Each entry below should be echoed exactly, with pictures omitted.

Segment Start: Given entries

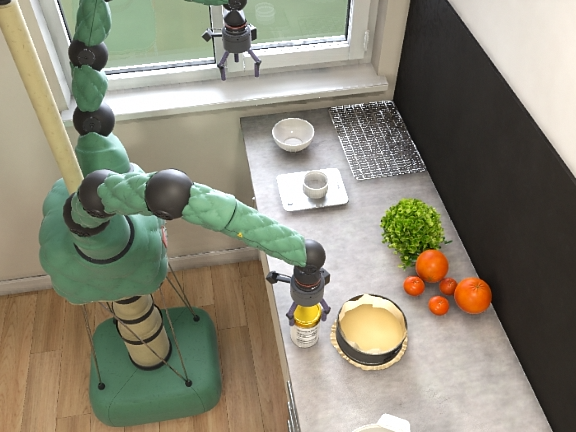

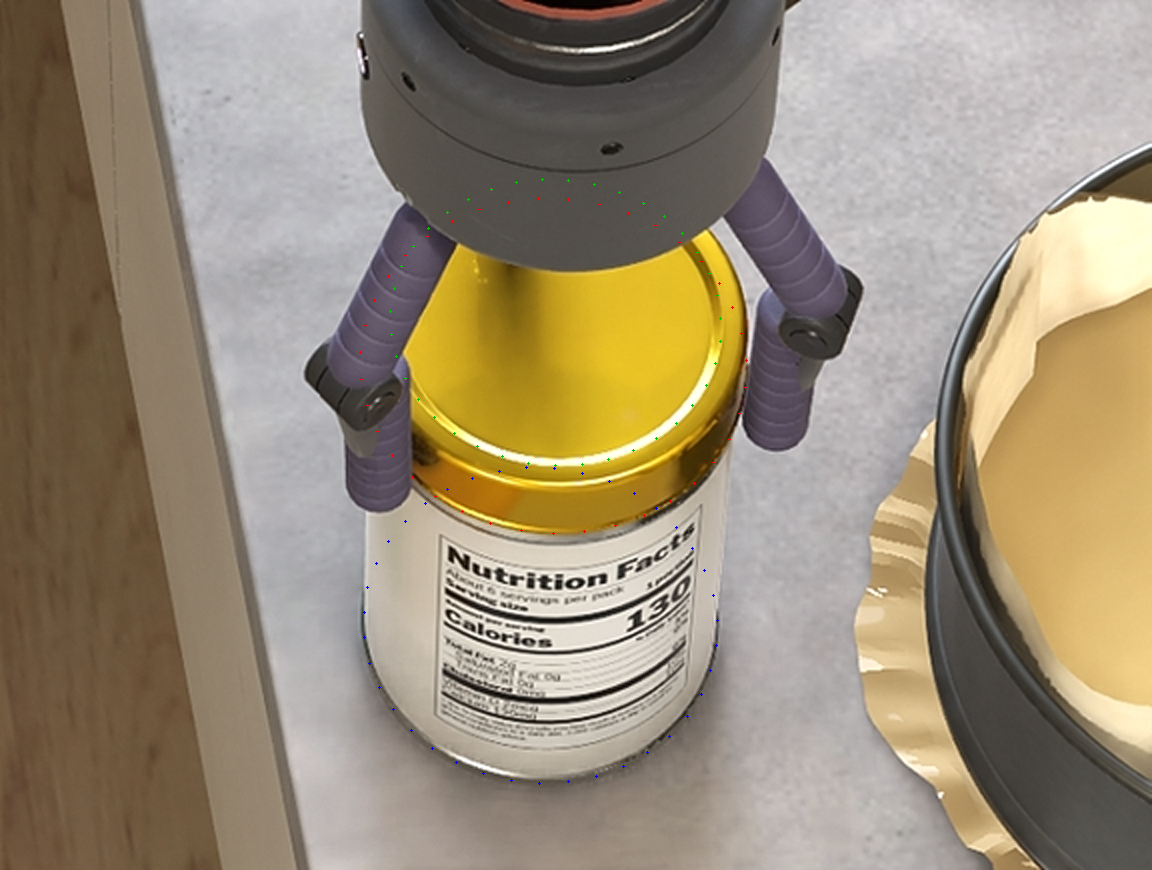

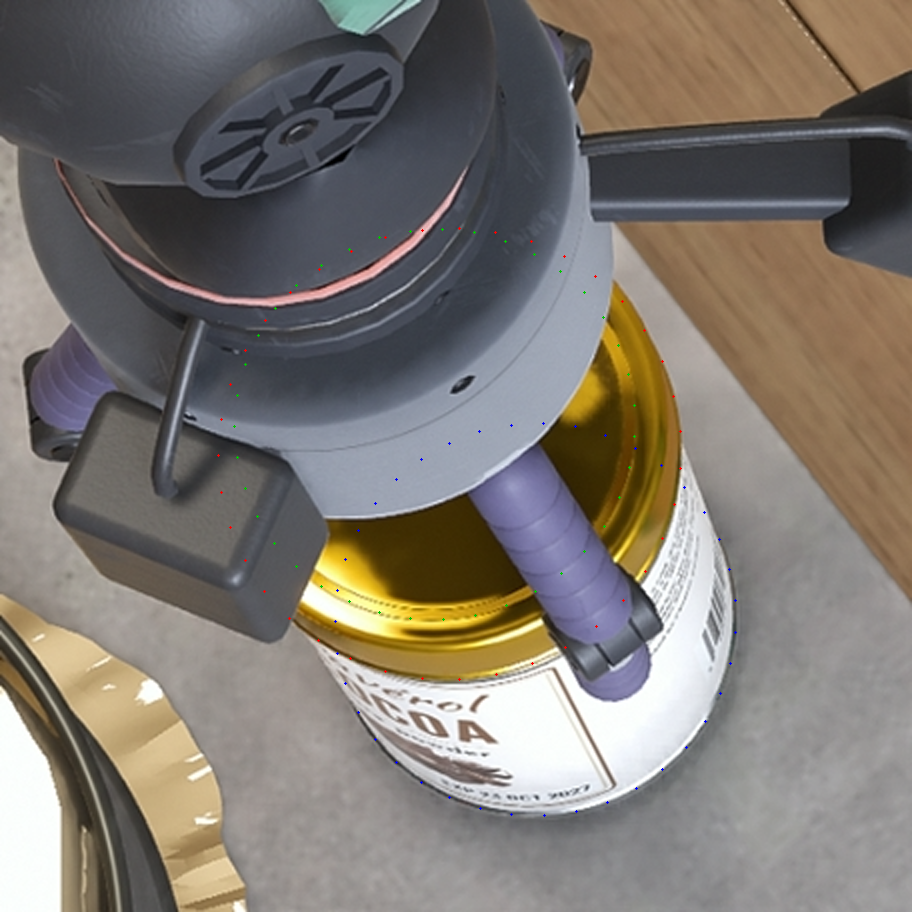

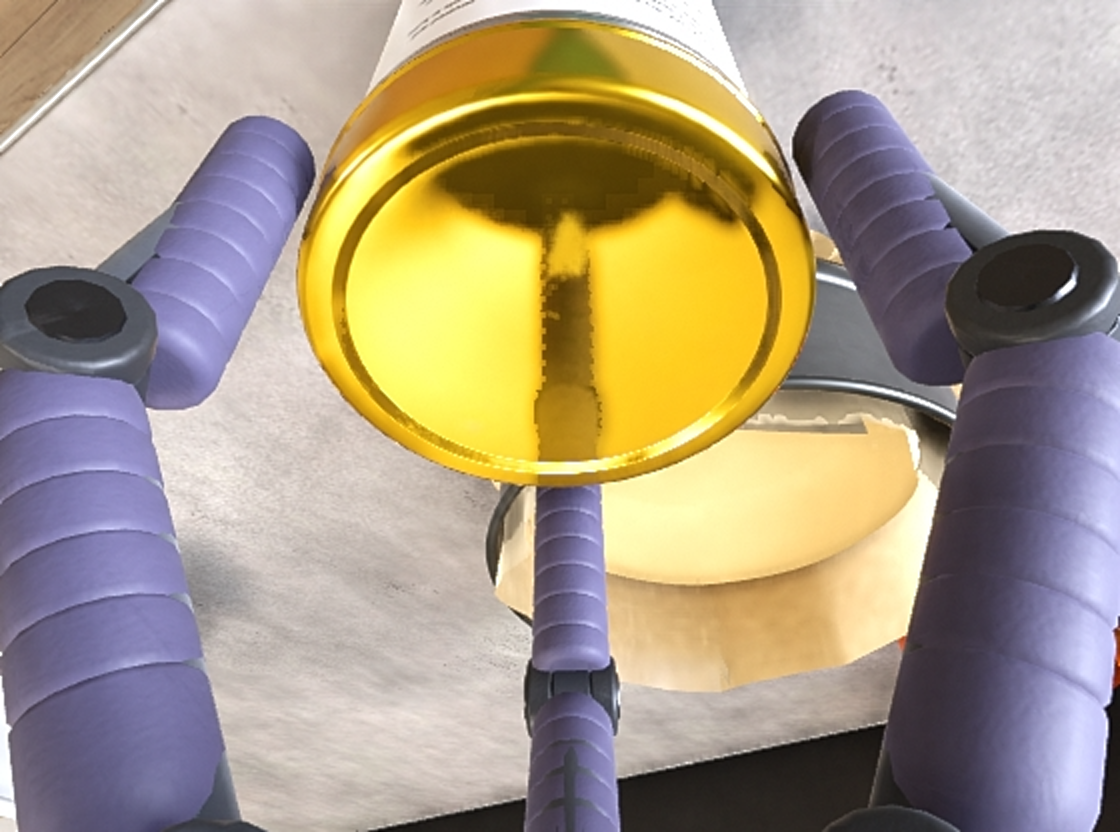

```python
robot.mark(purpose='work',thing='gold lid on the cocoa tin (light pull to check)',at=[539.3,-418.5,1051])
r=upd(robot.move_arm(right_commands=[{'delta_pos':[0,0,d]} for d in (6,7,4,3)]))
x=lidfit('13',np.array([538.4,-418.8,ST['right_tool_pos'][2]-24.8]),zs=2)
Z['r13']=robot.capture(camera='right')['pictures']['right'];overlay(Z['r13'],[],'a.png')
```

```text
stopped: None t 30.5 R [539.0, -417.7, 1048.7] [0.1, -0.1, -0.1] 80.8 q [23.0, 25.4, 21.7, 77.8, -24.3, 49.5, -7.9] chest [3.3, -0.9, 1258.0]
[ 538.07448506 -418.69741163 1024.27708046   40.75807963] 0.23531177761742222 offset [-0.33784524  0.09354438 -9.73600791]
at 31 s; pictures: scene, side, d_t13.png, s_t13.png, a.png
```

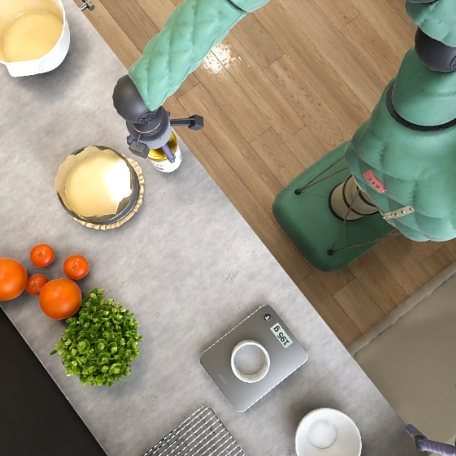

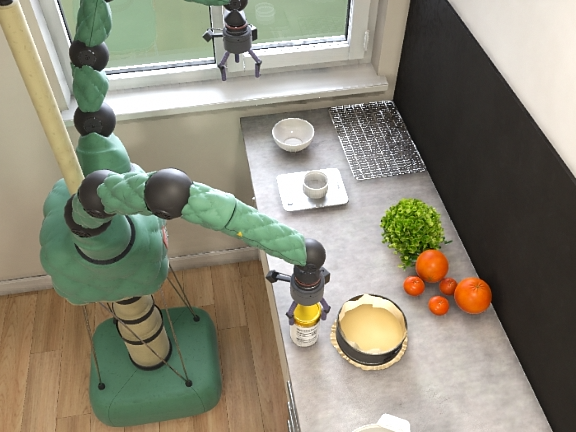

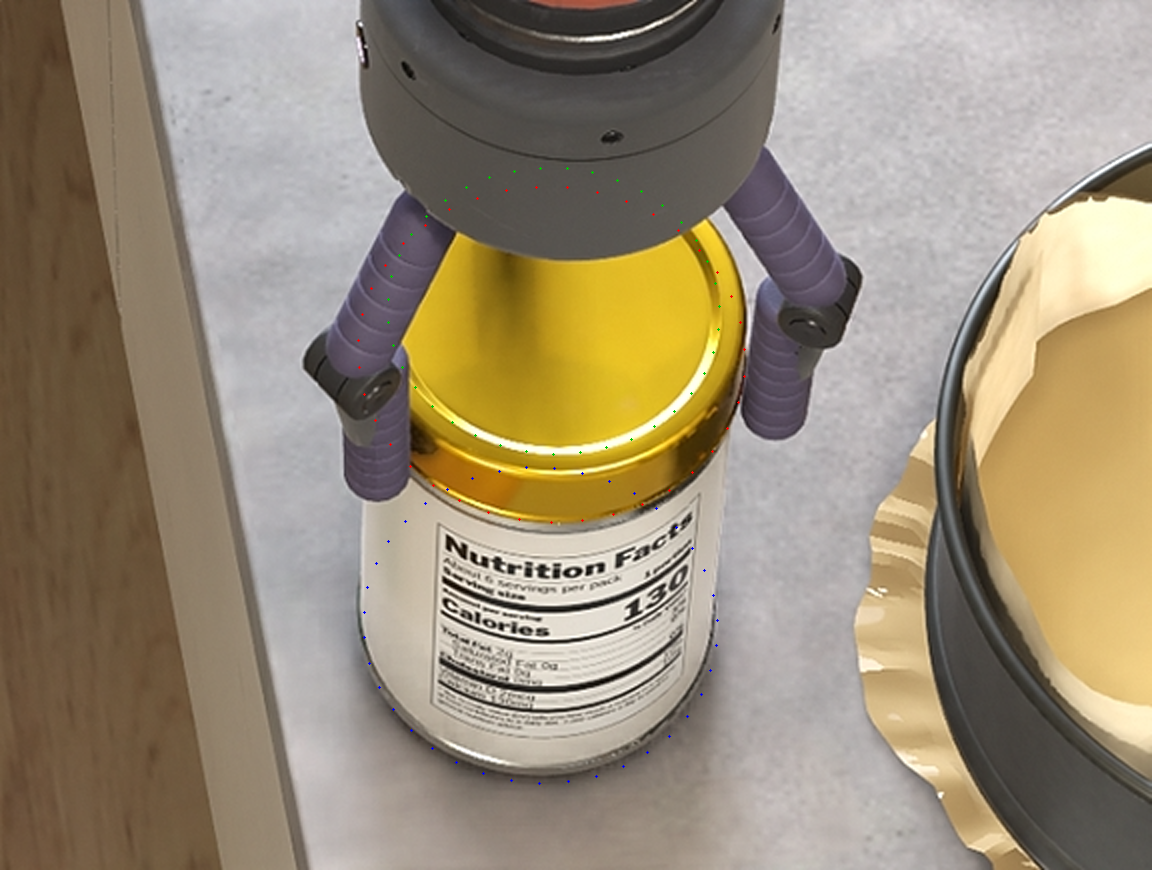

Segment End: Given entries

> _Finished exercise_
```python
robot.mark(purpose='work',thing='gold lid on the cocoa tin (light pull to check)',at=[539.3,-418.5,1051])
r=upd(robot.move_arm(right_commands=[{'delta_pos':[0,0,d]} for d in (6,7,4,3)]))
x=lidfit('13',np.array([538.4,-418.8,ST['right_tool_pos'][2]-24.8]),zs=2)
Z['r13']=robot.capture(camera='right')['pictures']['right'];overlay(Z['r13'],[],'a.png')
```

```text
stopped: None t 30.5 R [539.0, -417.7, 1048.7] [0.1, -0.1, -0.1] 80.8 q [23.0, 25.4, 21.7, 77.8, -24.3, 49.5, -7.9] chest [3.3, -0.9, 1258.0]
[ 538.07448506 -418.69741163 1024.27708046   40.75807963] 0.23531177761742222 offset [-0.33784524  0.09354438 -9.73600791]
at 31 s; pictures: scene, side, d_t13.png, s_t13.png, a.png
```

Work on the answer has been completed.